Thinking of ways to improve your health and self care routine? Consider adding the use of dental floss as part of your oral care regimen. It is often overlooked and thought that just brushing your teeth and tongue is sufficient. However, there is much more to be done that flossing can address.
Brushing at least two times daily for at least two minutes each time is the first step in keeping your teeth and gums healthy. However, the best toothbrush cannot single handedly fully cleanse the spaces between your teeth. That is why dentists recommend that you floss at least once a day to remove food particles and plaque, the sticky film on your teeth that can lead to cavities and gum disease.

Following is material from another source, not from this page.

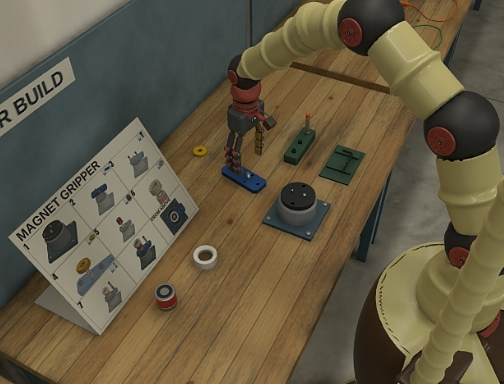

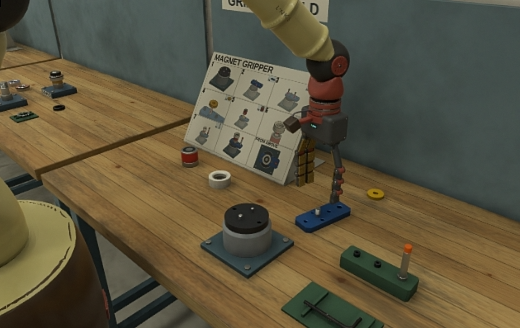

Plaque contains cavity-causing bacteria that feed on leftover food in your mouth. These bacteria love sugary substances and as they feast on them, they produce acids that can harm the shiny, protective surface of your teeth, setting the stage for tooth decay.
Plaque that isn’t cleansed away by brushing or flossing can harden into a rough substance called tartar or calculus. Not to be confused with math, tartar builds up along your gumline, which can lead to gum disease. Once that forms, only your dentist can remove it, but flossing every day can prevent plaque buildup.

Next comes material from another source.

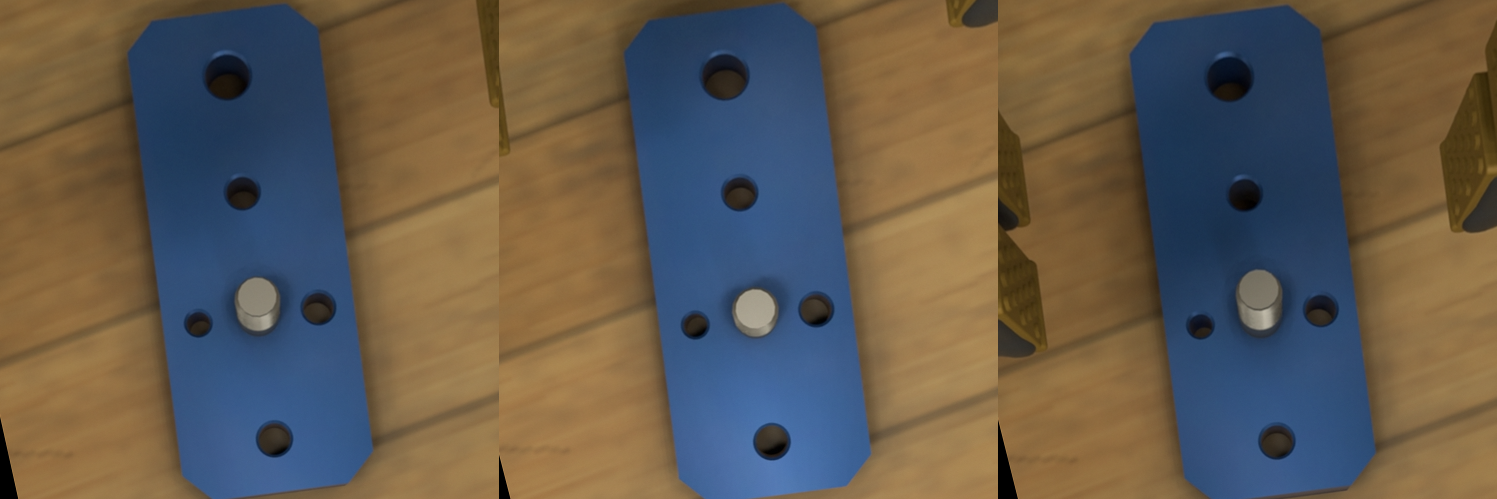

The importance of flossing cannot be stressed enough. Daily flossing doesn’t just keep your teeth healthy. Practicing good oral hygiene contributes to your health in other ways, too. It allows you to regularly examine your mouth for any swelling or redness. Flossing gives you an opportunity to take a good look at your teeth, tongue, and gums.

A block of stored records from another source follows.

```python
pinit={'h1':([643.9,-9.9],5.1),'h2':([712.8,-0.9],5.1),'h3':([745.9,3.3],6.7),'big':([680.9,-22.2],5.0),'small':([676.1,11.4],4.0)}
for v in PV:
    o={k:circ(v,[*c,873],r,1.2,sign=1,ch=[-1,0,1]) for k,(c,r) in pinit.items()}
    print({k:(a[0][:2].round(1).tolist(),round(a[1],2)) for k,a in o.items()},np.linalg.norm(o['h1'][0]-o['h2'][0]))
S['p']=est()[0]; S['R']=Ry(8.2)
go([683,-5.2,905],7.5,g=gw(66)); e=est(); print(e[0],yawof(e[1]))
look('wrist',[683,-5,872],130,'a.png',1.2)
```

Daily flossing helps to remove harmful plaque bacteria that can lead to gingivitis, an early form of gum disease. When left untreated, gingivitis can progress into a more advanced form of gum disease known as periodontitis. In fact, periodontal disease is the primary cause for tooth loss in adults and chronically unhealthy gums can increase your risk of losing your teeth or a need for a root canal.
Many people who suffer from sensitive or bleeding gums may be tempted to avoid flossing for fear of making their bleeding gums worse. However, flossing can improve the health of your gums, thereby helping to prevent them from bleeding.
Gingivitis is the first stage of gum disease. It is also the most treatable.
Additional Benefits of flossing
Here are just a few benefits of flossing your teeth:
- Better removal of bad breath-causing bacteria than brushing alone
- Reduce the risk of cavities
- Reduces the likelihood of soreness, puffiness, and unsightly redness of the gums
- Professional dental procedures are highly advanced, and can repair even severe medical problems. However, perhaps the most effective and cost-efficient oral health practice is brushing your teeth at least twice a day and flossing.
What you should use to clean between your teeth
You are not alone. Many have confessed to using fingernails, folded paper or cardboard, thread, forks or other utensils, safety pins and even strands of hair to clear the spaces between teeth.
These are not the best tools for cleaning between teeth. In fact, they can be harmful.
Fortunately, there are many safe and effective tools made for the job. You could choose from traditional dental floss, dental picks, or water flossers.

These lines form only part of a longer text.